Nascido em Blumenau, em 1951, Godofredo de Oliveira Neto precisou se exilar na França no começo dos anos 1970, embora não tivesse uma atividade política, e lá se formou em Letras e Altos Estudos Internacionais pela Sorbonne. Membro das academias Carioca e Catarinense de Letras, presidiu a Comissão de Língua Portuguesa do Ministério da Educação e o Conselho Científico do Instituto Internacional de Língua Portuguesa da CPLP, entidades responsáveis pela implementação do novo acordo ortográfico nos países lusófonos. Entre 2002 e 2005, dirigiu o departamento de Ensino Superior do MEC.

Seu livro O Bruxo do Contestado (1996) foi indicado como revelação do ano pela Folha de São Paulo e revista Veja, e Amores Exilados (2011) foi aclamado pela crítica como um dos melhores romances sobre os exilados políticos pela ditadura militar. Oleg e os Clones (1999), Marcelino (2008), A Ficcionista (2013) e o mais recente, Grito (2016), também foram bastante destacados pela crítica especializada. Mas foi justamente o livro em parte escrito em São Francisco do Sul, Menino Oculto (2005), que mais lhe trouxe notoriedade. São duas edições no Brasil e uma quarta saindo em setembro na França, onde foi traduzido.

Premiado com o segundo lugar no Jabuti de 2006, a mais importante premiação da Literatura Brasileira, Menino Oculto é um livro que se desdobra, barrocamente, em várias narrativas: a policial, a histórica, a folclórica e psicológica, falando de arte, de música, de cultura pop, de violência, de loucura. Na obra aparecem vários mitos da Baía da Babitonga, relatos que, segundo Godofredo, se amalgamam com outros do folclore brasileiro, como o do gavião dos infernos, o sete-cuias, a rainha das águas, o rasga-mortalha, bruxas e lobisomens.

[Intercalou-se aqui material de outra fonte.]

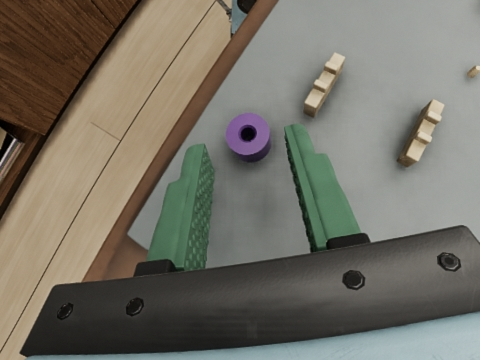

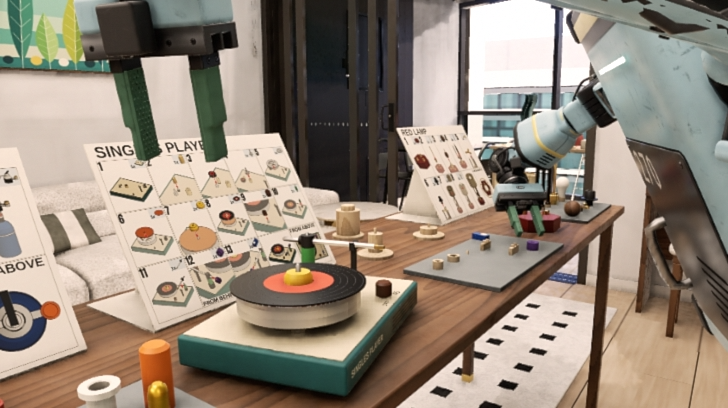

Entre os personagens que atravessam a alucinada história do falsificador de quadros Aimoré Seixas, que a todo instante reproduz a pintura Menino Morto (1944), de Cândido Portinari, e vai em busca da mulher sua vida, Ana Perena, estão o cego Baltazar, curandeiro que vive num rochedo na Vila da Glória, o também pintor falsário Aristides, os barqueiros gêmeos da Babitonga, Alceste e Querência, representações do céu e do inferno, e, como não podia deixar de ser, Içá-Mirim e Goneville.

O autor doou exemplares do livro para a Biblioteca Pública Municipal Augusto José Ribeiro e para a biblioteca da Escola Santa Catarina. A conversa com o autor ontem (30) à noite, no Cine Teatro X de Novembro, foi intermediado pela professora e historiadora Andréa de Oliveira. Antes do bate papo com o escritor, foi realizada uma apresentação do grupo de dança Maritmos.